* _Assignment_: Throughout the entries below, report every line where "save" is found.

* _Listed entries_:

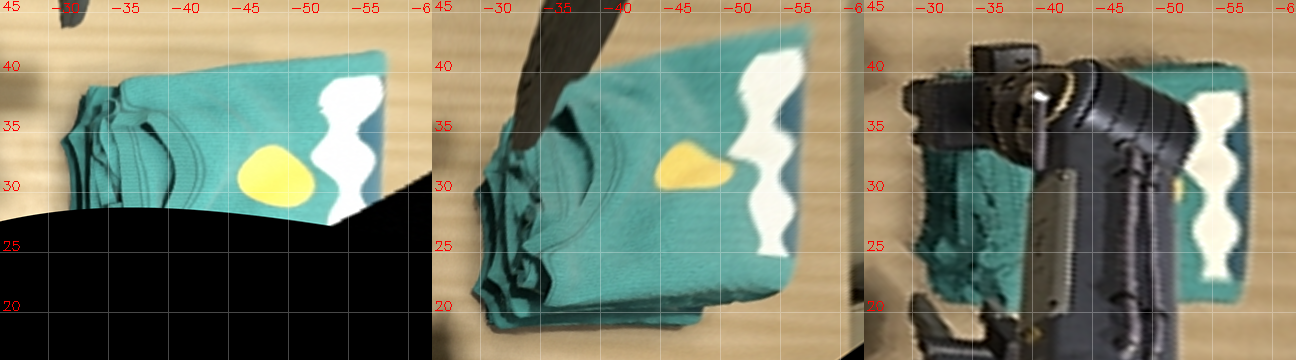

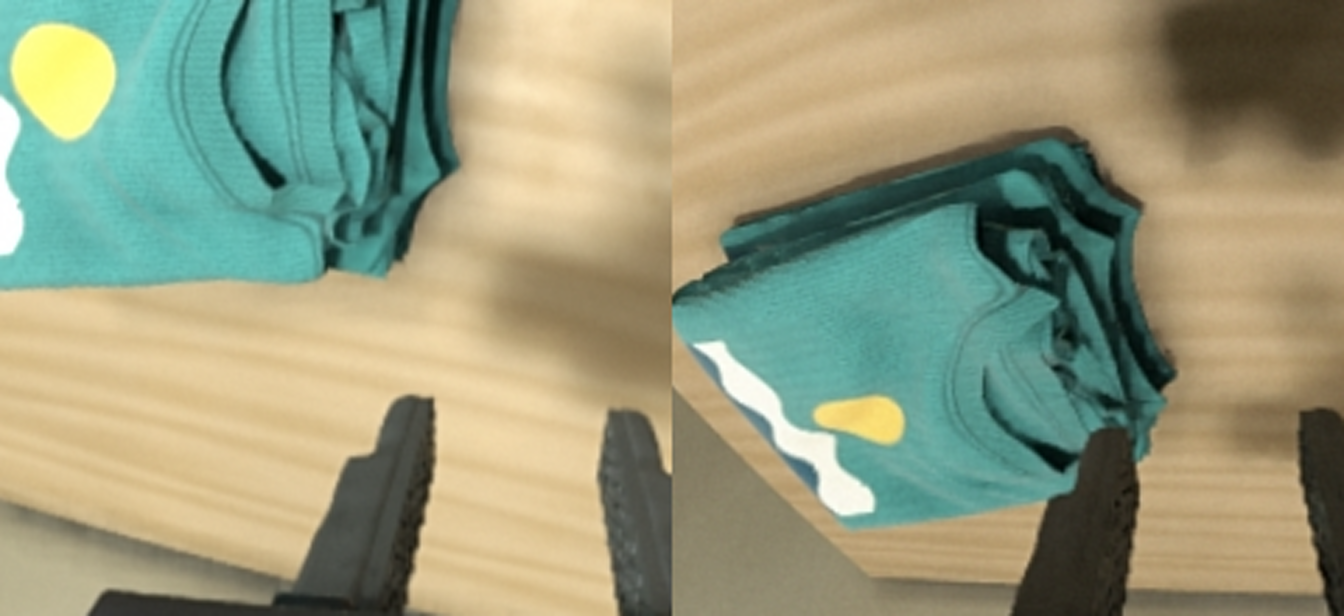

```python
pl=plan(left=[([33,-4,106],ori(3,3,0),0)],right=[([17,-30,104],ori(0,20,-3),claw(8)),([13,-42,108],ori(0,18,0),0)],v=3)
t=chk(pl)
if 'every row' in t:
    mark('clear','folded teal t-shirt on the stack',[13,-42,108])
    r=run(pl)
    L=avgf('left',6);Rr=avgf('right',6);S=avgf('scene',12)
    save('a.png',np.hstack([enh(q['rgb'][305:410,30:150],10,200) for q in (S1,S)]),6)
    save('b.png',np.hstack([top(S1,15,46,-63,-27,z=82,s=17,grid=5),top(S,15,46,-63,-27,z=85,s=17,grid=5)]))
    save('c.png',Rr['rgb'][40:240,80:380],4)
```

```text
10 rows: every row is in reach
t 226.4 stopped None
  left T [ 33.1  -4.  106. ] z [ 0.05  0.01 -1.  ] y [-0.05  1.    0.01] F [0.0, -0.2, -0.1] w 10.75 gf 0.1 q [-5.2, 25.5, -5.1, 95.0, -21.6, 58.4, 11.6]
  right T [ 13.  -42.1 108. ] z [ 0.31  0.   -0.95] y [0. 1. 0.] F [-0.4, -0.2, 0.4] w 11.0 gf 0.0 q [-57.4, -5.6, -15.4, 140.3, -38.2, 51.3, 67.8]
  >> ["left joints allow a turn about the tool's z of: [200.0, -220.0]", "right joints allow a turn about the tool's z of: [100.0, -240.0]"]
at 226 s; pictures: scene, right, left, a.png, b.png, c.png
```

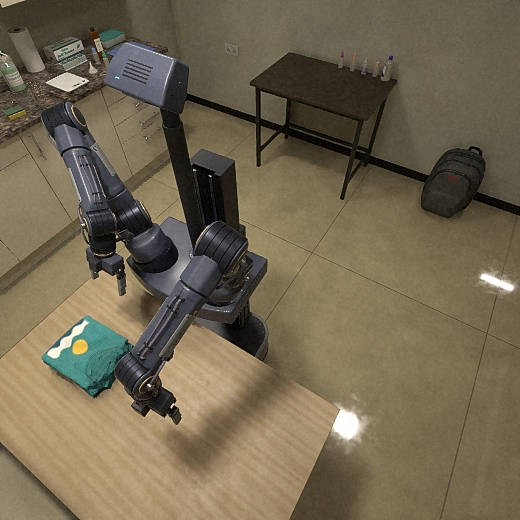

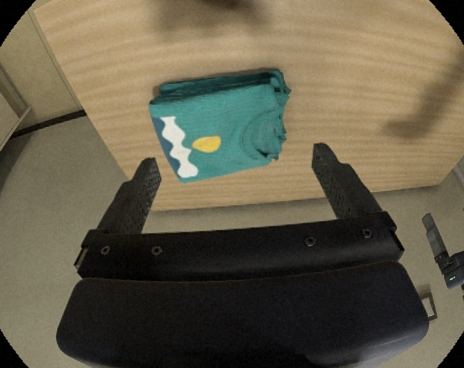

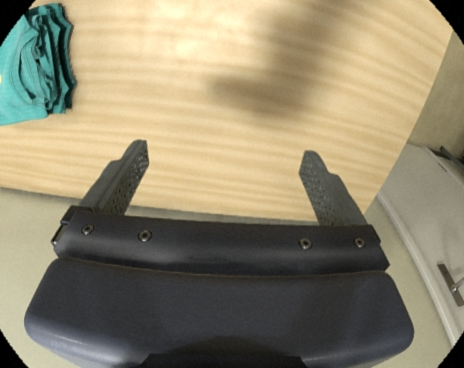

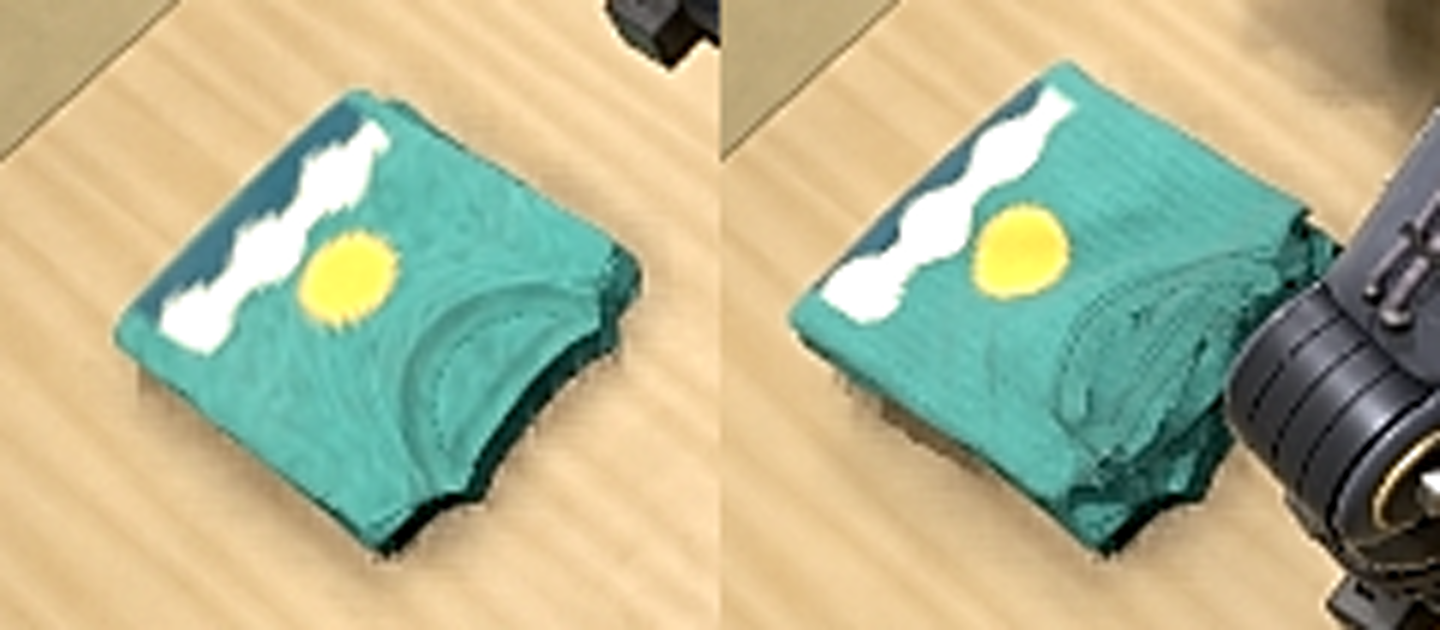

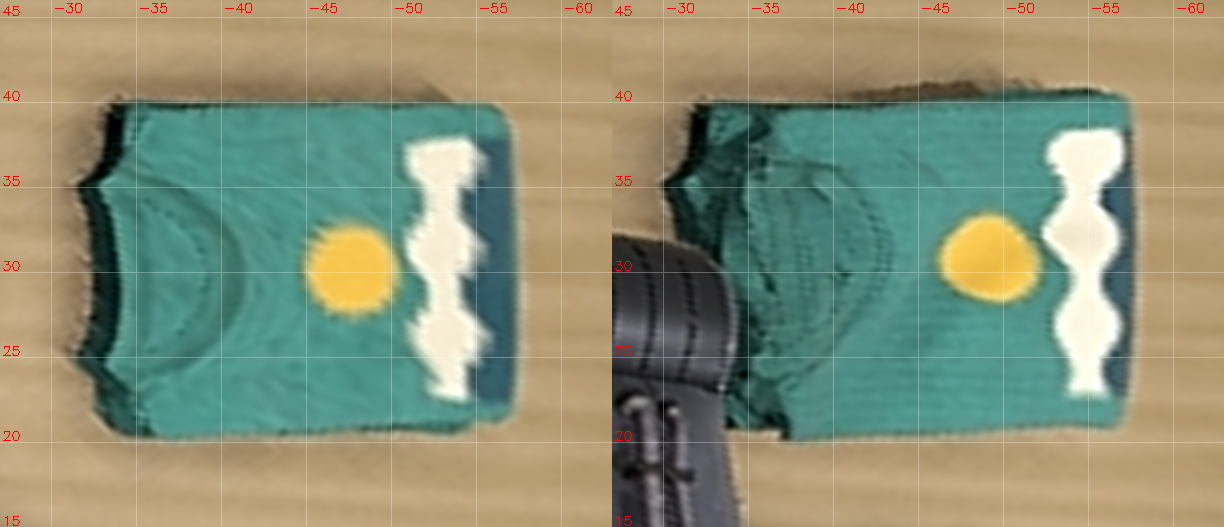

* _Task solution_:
    save('a.png',np.hstack([enh(q['rgb'][305:410,30:150],10,200) for q in (S1,S)]),6)
    save('b.png',np.hstack([top(S1,15,46,-63,-27,z=82,s=17,grid=5),top(S,15,46,-63,-27,z=85,s=17,grid=5)]))
    save('c.png',Rr['rgb'][40:240,80:380],4)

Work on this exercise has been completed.